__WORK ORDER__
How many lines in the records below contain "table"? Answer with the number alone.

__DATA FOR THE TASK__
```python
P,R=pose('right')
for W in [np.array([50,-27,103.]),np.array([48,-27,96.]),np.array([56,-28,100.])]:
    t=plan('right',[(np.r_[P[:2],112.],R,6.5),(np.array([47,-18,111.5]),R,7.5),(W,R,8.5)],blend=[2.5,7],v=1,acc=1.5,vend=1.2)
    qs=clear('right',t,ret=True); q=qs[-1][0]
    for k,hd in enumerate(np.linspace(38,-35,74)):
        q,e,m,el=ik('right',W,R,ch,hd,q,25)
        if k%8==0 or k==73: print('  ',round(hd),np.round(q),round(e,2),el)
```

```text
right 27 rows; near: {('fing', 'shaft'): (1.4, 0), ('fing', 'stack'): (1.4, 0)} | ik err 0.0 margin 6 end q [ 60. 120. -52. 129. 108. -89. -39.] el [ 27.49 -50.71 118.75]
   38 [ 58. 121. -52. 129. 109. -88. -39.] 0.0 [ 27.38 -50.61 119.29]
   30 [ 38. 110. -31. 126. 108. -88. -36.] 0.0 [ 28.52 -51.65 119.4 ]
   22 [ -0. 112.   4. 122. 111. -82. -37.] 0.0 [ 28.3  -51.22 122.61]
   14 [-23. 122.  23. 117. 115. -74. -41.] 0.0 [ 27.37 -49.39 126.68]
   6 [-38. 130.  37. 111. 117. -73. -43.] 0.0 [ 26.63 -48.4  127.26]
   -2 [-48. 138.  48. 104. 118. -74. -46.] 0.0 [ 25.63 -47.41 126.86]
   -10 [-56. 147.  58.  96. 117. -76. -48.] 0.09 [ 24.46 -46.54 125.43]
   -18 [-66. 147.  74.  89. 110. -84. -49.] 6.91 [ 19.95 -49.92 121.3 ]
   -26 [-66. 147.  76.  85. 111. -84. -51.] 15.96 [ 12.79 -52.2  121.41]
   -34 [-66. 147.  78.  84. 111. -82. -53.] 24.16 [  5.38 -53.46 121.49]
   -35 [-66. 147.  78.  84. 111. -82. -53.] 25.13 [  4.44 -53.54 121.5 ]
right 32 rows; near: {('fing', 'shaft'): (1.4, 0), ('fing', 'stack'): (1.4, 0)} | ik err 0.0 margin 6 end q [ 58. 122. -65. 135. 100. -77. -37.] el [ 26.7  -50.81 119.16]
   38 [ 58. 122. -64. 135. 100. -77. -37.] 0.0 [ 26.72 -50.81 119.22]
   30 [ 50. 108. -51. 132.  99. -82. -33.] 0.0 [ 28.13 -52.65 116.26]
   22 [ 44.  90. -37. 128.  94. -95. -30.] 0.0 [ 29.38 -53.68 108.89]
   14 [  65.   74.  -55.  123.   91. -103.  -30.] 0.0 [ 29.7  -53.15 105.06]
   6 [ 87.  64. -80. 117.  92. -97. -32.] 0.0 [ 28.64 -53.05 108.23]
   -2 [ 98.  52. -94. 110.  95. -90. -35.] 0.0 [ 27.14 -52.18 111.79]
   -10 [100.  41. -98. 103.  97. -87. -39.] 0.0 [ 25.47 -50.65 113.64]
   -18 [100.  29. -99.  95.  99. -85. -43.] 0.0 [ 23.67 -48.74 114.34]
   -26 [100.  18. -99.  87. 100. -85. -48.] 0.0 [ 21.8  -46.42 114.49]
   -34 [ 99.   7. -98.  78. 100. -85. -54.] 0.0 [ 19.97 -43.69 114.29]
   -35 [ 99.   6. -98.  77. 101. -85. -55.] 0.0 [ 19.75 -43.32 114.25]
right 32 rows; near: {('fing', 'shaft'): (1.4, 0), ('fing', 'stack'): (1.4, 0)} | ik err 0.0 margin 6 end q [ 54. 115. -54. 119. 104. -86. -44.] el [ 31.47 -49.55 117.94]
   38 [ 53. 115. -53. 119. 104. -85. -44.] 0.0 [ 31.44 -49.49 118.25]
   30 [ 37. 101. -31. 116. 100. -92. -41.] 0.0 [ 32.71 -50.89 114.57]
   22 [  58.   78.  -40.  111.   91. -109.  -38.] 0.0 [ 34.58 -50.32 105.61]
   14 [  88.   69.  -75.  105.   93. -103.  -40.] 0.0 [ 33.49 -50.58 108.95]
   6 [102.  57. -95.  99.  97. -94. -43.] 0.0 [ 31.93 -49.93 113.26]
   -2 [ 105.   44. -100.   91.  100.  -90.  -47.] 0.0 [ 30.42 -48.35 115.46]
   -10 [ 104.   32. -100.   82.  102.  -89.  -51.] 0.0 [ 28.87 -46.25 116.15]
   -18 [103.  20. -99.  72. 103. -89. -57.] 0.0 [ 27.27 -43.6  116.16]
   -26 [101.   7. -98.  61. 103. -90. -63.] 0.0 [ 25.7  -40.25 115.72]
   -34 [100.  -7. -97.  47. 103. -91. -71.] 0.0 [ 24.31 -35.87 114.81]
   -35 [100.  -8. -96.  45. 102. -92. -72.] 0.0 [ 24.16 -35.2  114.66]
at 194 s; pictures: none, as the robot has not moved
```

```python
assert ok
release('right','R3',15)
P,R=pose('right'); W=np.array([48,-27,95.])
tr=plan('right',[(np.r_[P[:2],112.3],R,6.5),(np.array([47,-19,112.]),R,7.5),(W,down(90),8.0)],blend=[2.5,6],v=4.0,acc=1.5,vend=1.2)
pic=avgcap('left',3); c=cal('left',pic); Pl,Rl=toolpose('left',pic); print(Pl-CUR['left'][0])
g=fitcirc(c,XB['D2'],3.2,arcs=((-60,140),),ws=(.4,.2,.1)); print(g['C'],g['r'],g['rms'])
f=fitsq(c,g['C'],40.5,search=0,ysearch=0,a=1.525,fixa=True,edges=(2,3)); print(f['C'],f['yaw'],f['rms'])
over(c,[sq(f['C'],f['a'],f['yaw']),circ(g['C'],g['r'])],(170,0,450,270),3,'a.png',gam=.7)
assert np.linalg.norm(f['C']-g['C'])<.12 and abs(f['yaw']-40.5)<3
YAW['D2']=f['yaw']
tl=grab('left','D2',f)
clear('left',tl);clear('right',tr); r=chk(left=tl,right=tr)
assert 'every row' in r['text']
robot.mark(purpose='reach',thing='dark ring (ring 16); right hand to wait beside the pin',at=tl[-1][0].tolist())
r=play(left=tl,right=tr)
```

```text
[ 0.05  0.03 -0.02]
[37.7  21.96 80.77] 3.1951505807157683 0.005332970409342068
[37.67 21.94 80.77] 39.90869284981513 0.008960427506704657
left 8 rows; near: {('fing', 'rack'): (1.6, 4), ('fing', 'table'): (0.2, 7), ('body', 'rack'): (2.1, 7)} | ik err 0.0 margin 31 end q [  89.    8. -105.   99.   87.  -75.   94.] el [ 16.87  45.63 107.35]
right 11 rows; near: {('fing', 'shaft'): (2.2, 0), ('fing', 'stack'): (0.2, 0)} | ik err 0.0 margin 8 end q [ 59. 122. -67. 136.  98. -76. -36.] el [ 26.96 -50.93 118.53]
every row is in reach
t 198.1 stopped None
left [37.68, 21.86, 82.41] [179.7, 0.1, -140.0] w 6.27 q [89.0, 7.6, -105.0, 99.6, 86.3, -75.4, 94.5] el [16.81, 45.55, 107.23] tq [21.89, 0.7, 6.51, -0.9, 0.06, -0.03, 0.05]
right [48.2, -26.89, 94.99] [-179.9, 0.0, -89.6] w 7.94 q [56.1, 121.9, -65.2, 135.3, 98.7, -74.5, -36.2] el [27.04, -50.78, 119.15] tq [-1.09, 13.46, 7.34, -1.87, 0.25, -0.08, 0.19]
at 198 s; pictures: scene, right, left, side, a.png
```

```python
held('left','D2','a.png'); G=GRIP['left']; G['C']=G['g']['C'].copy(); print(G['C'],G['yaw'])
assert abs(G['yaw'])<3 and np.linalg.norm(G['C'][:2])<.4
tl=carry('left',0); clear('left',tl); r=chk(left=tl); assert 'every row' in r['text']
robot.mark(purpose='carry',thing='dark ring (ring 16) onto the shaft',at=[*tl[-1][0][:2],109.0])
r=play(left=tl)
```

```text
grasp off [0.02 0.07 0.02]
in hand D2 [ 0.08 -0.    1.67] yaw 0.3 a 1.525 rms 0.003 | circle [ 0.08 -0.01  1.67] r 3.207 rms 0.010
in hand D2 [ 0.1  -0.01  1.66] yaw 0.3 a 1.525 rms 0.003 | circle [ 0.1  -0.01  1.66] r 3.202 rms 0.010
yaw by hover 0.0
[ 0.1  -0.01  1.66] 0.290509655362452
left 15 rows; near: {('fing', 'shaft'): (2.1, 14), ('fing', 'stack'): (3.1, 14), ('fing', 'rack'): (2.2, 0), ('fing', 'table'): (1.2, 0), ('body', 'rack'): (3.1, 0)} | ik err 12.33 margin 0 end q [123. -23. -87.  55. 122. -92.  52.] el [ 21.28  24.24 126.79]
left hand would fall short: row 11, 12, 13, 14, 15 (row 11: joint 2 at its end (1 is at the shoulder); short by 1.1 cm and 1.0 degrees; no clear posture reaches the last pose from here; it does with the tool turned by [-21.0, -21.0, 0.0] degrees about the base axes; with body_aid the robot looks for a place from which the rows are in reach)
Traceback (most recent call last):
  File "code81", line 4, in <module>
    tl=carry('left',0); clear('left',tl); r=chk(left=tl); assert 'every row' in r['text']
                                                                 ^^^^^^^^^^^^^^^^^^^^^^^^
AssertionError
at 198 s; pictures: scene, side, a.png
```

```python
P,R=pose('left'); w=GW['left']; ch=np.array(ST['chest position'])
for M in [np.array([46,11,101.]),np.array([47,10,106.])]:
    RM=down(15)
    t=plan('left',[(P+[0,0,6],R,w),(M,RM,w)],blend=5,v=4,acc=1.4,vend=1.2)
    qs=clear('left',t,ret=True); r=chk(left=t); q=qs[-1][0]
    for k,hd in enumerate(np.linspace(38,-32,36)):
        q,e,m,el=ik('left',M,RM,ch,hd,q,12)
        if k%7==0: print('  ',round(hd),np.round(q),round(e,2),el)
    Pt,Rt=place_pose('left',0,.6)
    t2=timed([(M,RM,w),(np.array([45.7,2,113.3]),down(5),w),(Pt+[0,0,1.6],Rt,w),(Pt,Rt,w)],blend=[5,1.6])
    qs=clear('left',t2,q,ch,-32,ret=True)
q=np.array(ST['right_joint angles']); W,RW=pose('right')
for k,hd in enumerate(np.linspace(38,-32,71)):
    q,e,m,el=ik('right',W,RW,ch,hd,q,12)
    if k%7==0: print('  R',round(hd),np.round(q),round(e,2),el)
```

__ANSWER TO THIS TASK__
2